I was going to blog about Father’s Day, but it’s still difficult. Too sad. I still miss my Dad so much and when I delve too deeply into those wondrous memories, they just make me cry too much. I cry for the wonderful memories, and I cry for the many missed opportunities…for all the birthdays and Fathers’ Days when I couldn’t get home to celebrate with him. Now I have all the time in the world, but he’s not here…that makes me terribly sad.
Oh that we could have known then what we know now:
How precious that time is, but we don’t realize it at the time.
How much his laughter will echo through our hearts for the rest of our lives, long long after he’s gone. Sometimes it will bring joy and a smile, sometimes it will bring longing and tears. Always it will bring our hearts and minds back to those moments and make us wish we could be back there again to hear him laugh just one more time.
How the smell of his cigar will forever haunt us and create such yearnings in us whenever we smell it again.
How lucky we were to have such a wonderful father, because when we grow older we will find out that so many other children were not as lucky.
How the little things become the big things, how little seemingly insignificant morsels of time and presence become engraved on our hearts as the most important moments of all time.
How his favourite foods become mine too. I just wish he had told us the secret ingredient in his world-famous BBQ hamburgers…

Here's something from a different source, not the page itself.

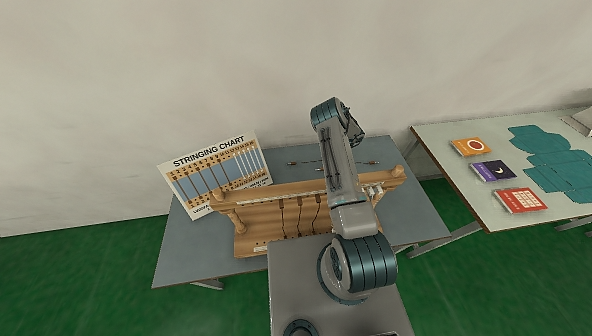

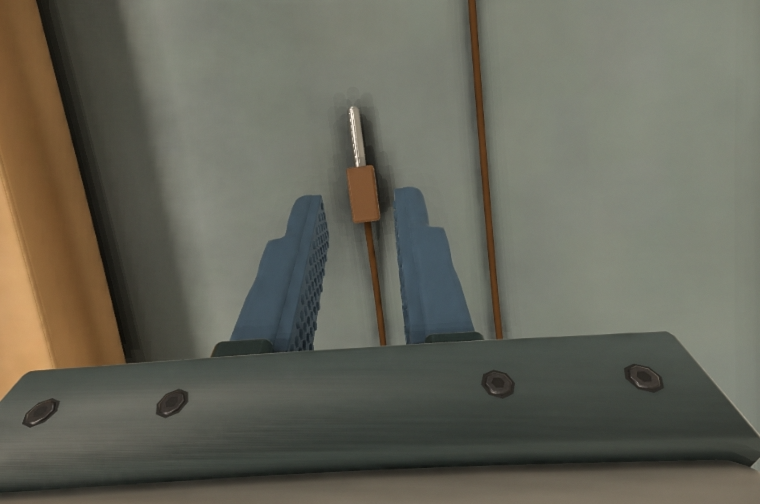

How the memory of those long walks together become such beacons of joy and gladness in the midst of sorrow and grief.
How every memory of every moment that we spent with him brings sharp jabs of pain when we realize we could have had more, if only…

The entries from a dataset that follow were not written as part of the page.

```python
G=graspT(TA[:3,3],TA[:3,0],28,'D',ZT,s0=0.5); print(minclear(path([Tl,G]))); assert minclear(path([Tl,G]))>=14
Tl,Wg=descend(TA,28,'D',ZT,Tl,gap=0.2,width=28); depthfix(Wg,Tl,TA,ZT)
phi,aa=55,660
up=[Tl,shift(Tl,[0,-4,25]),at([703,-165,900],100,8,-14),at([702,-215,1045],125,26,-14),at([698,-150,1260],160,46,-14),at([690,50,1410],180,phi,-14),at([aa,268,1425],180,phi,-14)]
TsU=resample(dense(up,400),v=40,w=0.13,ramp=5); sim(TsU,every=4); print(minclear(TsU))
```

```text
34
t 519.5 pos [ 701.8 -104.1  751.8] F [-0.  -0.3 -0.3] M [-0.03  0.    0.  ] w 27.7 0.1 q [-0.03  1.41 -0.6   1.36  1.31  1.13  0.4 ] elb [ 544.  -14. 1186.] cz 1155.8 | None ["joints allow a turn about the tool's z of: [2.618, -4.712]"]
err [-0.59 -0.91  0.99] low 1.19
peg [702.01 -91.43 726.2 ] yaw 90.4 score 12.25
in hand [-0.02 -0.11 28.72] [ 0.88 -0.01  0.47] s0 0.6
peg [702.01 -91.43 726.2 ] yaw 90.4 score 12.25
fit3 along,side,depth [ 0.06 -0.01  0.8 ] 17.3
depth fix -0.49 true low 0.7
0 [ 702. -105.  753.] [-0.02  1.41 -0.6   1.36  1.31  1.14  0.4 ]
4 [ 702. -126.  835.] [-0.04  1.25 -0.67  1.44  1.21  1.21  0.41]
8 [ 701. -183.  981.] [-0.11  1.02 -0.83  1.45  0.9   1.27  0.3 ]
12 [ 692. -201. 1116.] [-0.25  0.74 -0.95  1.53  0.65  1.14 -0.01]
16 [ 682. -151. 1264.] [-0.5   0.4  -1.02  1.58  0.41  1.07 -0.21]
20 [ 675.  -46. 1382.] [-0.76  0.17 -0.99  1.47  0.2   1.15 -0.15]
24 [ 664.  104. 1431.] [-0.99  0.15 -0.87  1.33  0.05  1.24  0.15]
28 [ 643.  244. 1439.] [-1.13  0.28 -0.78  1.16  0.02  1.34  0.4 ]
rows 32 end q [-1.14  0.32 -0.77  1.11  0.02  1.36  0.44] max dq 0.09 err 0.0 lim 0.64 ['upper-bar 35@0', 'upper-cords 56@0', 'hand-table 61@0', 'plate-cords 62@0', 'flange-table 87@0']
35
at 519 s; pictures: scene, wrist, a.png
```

How much we would wish to go back and hug him more, thank him more, cherish him more.
How much we would give just to have one more day, one more hour, one more hug.
How much Father’s Day will hurt after he’s gone…why didn’t we know that at the time? Why don’t some fathers’ children know it now? How do we take them and shake them and tell them what we know now that we didn’t know then – what they don’t know now and will forever wish they had known?!
Yes, it’s a painful day for some of us. A painful day for children who no longer have their fathers, and a painful day for fathers who won’t hear from their children today.
But I am so very very grateful that I had my Dad for the 44 years that I did, and I will always be grateful for the wonderful life he gave his children and the beautiful memories he left behind in his only daughter. Thank you Daddy.